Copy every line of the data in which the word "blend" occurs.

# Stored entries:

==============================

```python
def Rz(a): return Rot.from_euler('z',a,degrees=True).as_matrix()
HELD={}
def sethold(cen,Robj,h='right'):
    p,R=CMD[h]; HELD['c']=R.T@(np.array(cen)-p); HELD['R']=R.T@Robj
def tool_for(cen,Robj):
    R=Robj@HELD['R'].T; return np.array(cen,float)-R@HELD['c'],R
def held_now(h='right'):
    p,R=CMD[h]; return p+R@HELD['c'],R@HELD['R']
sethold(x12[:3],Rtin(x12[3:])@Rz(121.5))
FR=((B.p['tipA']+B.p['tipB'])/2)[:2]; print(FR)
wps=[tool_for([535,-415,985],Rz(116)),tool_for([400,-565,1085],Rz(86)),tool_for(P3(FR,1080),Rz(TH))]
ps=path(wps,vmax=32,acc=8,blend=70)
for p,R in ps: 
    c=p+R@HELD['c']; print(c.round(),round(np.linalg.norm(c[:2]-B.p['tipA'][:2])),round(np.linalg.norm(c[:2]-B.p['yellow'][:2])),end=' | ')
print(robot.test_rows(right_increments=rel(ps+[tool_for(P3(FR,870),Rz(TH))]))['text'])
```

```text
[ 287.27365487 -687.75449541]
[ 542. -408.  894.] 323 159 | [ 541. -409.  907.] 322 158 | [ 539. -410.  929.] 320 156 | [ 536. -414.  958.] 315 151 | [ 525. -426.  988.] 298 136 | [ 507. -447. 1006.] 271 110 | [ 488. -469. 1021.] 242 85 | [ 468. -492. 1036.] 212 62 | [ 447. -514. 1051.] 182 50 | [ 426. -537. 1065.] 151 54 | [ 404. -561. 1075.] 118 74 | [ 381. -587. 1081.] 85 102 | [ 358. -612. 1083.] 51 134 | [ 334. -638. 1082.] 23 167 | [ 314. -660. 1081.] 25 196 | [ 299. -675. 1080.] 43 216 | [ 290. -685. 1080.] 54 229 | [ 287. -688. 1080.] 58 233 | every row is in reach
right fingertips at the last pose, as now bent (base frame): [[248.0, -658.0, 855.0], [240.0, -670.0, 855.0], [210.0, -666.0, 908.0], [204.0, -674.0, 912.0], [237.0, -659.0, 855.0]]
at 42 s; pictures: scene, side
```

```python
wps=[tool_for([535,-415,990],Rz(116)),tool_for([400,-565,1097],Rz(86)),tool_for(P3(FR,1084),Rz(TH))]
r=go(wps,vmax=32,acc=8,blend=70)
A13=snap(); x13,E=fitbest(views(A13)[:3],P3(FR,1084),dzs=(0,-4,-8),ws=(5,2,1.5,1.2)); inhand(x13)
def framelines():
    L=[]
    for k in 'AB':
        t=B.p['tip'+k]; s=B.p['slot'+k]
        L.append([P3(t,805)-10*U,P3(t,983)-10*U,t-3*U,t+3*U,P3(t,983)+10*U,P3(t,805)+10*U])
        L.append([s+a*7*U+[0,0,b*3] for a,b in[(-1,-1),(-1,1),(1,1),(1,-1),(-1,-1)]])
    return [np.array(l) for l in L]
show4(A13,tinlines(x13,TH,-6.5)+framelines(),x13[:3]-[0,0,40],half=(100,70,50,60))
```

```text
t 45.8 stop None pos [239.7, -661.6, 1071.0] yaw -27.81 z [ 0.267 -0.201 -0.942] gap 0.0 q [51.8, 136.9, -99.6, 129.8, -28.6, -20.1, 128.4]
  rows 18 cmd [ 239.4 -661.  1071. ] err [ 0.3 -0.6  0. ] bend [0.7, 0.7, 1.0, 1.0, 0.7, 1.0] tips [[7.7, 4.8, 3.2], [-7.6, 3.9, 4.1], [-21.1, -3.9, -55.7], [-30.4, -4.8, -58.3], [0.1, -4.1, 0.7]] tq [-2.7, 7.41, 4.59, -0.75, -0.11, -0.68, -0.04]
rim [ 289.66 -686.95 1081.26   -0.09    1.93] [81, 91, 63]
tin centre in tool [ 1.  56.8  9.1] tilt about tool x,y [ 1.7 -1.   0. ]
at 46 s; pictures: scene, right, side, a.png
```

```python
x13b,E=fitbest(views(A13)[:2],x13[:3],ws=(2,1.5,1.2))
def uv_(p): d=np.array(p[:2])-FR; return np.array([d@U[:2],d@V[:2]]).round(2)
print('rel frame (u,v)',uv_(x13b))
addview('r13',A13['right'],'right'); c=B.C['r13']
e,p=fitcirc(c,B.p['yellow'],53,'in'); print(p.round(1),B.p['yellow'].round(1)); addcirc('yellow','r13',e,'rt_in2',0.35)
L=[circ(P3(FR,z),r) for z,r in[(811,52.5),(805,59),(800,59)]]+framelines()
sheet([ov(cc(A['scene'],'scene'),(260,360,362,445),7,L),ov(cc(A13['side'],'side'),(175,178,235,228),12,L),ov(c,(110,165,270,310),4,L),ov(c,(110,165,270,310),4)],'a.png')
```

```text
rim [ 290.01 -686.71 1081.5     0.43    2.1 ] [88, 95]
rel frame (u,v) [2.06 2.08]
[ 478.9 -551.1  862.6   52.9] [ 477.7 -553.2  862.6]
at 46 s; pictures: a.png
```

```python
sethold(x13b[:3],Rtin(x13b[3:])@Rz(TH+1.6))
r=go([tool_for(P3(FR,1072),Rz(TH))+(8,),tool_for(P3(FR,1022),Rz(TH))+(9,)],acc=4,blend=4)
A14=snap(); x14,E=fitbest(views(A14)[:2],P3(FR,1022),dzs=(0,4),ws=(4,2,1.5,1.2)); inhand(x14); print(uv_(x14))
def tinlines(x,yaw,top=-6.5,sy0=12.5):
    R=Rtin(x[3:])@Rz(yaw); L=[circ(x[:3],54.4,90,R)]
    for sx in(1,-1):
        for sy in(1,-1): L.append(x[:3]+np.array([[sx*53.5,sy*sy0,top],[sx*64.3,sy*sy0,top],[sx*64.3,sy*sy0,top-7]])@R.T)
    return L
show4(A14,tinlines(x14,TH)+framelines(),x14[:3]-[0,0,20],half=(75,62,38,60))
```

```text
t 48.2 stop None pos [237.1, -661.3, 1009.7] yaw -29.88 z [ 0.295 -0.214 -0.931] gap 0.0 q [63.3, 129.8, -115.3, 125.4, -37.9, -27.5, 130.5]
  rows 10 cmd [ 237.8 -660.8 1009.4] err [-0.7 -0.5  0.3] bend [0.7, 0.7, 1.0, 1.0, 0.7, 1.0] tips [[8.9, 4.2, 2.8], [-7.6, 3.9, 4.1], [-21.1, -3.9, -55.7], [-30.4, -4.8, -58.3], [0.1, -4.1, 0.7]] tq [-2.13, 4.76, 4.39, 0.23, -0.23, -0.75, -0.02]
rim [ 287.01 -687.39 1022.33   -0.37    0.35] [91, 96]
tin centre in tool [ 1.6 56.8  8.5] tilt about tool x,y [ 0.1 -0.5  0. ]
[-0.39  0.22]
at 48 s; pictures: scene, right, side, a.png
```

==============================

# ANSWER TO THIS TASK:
ps=path(wps,vmax=32,acc=8,blend=70)
r=go(wps,vmax=32,acc=8,blend=70)
r=go([tool_for(P3(FR,1072),Rz(TH))+(8,),tool_for(P3(FR,1022),Rz(TH))+(9,)],acc=4,blend=4)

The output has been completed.